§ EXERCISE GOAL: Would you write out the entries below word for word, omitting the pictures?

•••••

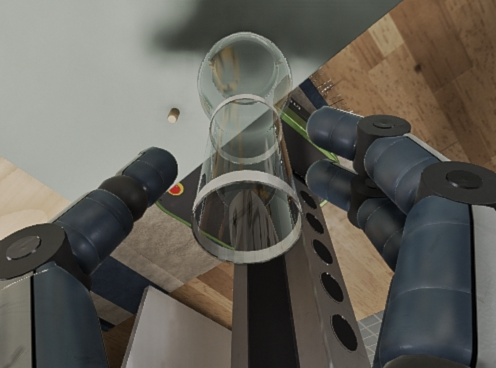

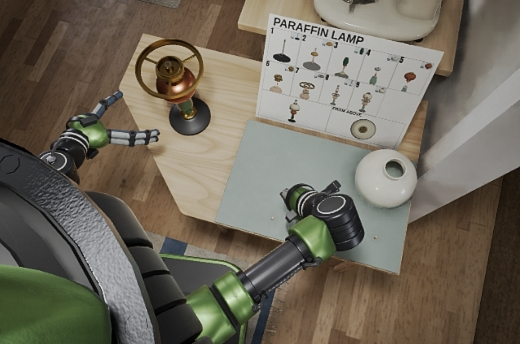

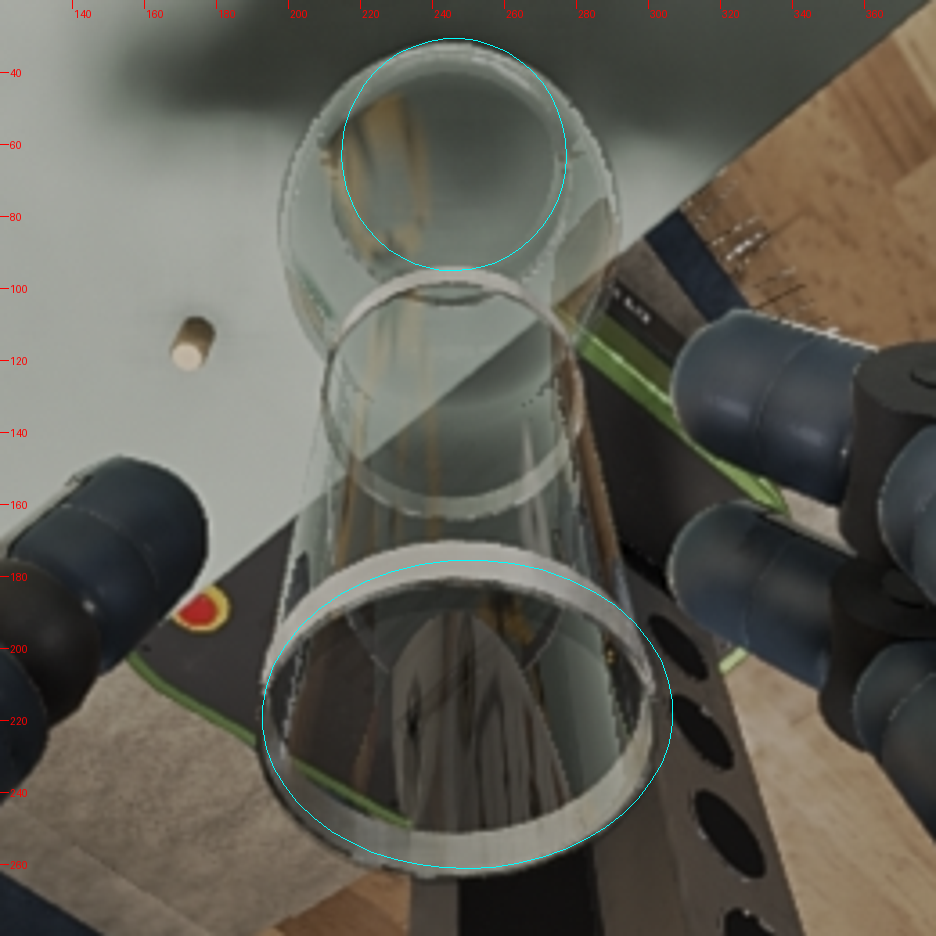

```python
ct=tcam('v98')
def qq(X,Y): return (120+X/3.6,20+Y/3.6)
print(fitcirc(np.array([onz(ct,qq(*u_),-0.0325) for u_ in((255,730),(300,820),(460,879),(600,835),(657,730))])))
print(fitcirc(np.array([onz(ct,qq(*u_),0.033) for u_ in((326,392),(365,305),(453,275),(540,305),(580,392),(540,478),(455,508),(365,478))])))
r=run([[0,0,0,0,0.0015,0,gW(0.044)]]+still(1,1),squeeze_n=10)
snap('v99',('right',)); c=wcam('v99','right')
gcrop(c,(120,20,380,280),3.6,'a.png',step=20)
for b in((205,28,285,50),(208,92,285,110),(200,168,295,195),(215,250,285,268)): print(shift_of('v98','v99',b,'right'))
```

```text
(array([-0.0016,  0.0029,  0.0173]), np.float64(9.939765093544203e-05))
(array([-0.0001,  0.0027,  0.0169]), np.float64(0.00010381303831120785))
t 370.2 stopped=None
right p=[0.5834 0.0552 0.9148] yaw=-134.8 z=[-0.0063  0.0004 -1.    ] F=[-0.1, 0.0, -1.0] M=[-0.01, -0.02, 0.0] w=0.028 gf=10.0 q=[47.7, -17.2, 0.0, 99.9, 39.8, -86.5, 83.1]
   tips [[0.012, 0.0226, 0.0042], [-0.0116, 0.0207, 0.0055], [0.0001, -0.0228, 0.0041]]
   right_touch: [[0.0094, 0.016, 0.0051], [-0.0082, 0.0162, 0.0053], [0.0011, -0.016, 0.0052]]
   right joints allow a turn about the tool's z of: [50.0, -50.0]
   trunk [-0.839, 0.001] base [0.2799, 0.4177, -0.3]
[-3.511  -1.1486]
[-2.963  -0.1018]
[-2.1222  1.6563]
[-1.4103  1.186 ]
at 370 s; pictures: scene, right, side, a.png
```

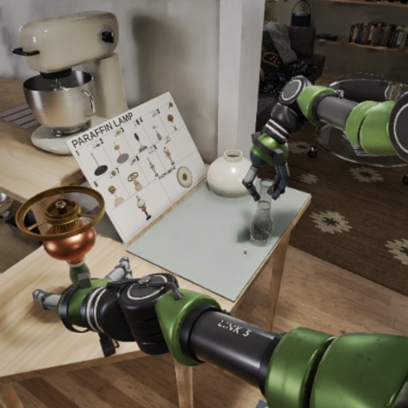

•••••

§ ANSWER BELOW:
```python
ct=tcam('v98')
def qq(X,Y): return (120+X/3.6,20+Y/3.6)
print(fitcirc(np.array([onz(ct,qq(*u_),-0.0325) for u_ in((255,730),(300,820),(460,879),(600,835),(657,730))])))
print(fitcirc(np.array([onz(ct,qq(*u_),0.033) for u_ in((326,392),(365,305),(453,275),(540,305),(580,392),(540,478),(455,508),(365,478))])))
r=run([[0,0,0,0,0.0015,0,gW(0.044)]]+still(1,1),squeeze_n=10)
snap('v99',('right',)); c=wcam('v99','right')
gcrop(c,(120,20,380,280),3.6,'a.png',step=20)
for b in((205,28,285,50),(208,92,285,110),(200,168,295,195),(215,250,285,268)): print(shift_of('v98','v99',b,'right'))
```

```text
(array([-0.0016,  0.0029,  0.0173]), np.float64(9.939765093544203e-05))
(array([-0.0001,  0.0027,  0.0169]), np.float64(0.00010381303831120785))
t 370.2 stopped=None
right p=[0.5834 0.0552 0.9148] yaw=-134.8 z=[-0.0063  0.0004 -1.    ] F=[-0.1, 0.0, -1.0] M=[-0.01, -0.02, 0.0] w=0.028 gf=10.0 q=[47.7, -17.2, 0.0, 99.9, 39.8, -86.5, 83.1]
   tips [[0.012, 0.0226, 0.0042], [-0.0116, 0.0207, 0.0055], [0.0001, -0.0228, 0.0041]]
   right_touch: [[0.0094, 0.016, 0.0051], [-0.0082, 0.0162, 0.0053], [0.0011, -0.016, 0.0052]]
   right joints allow a turn about the tool's z of: [50.0, -50.0]
   trunk [-0.839, 0.001] base [0.2799, 0.4177, -0.3]
[-3.511  -1.1486]
[-2.963  -0.1018]
[-2.1222  1.6563]
[-1.4103  1.186 ]
at 370 s; pictures: scene, right, side, a.png
```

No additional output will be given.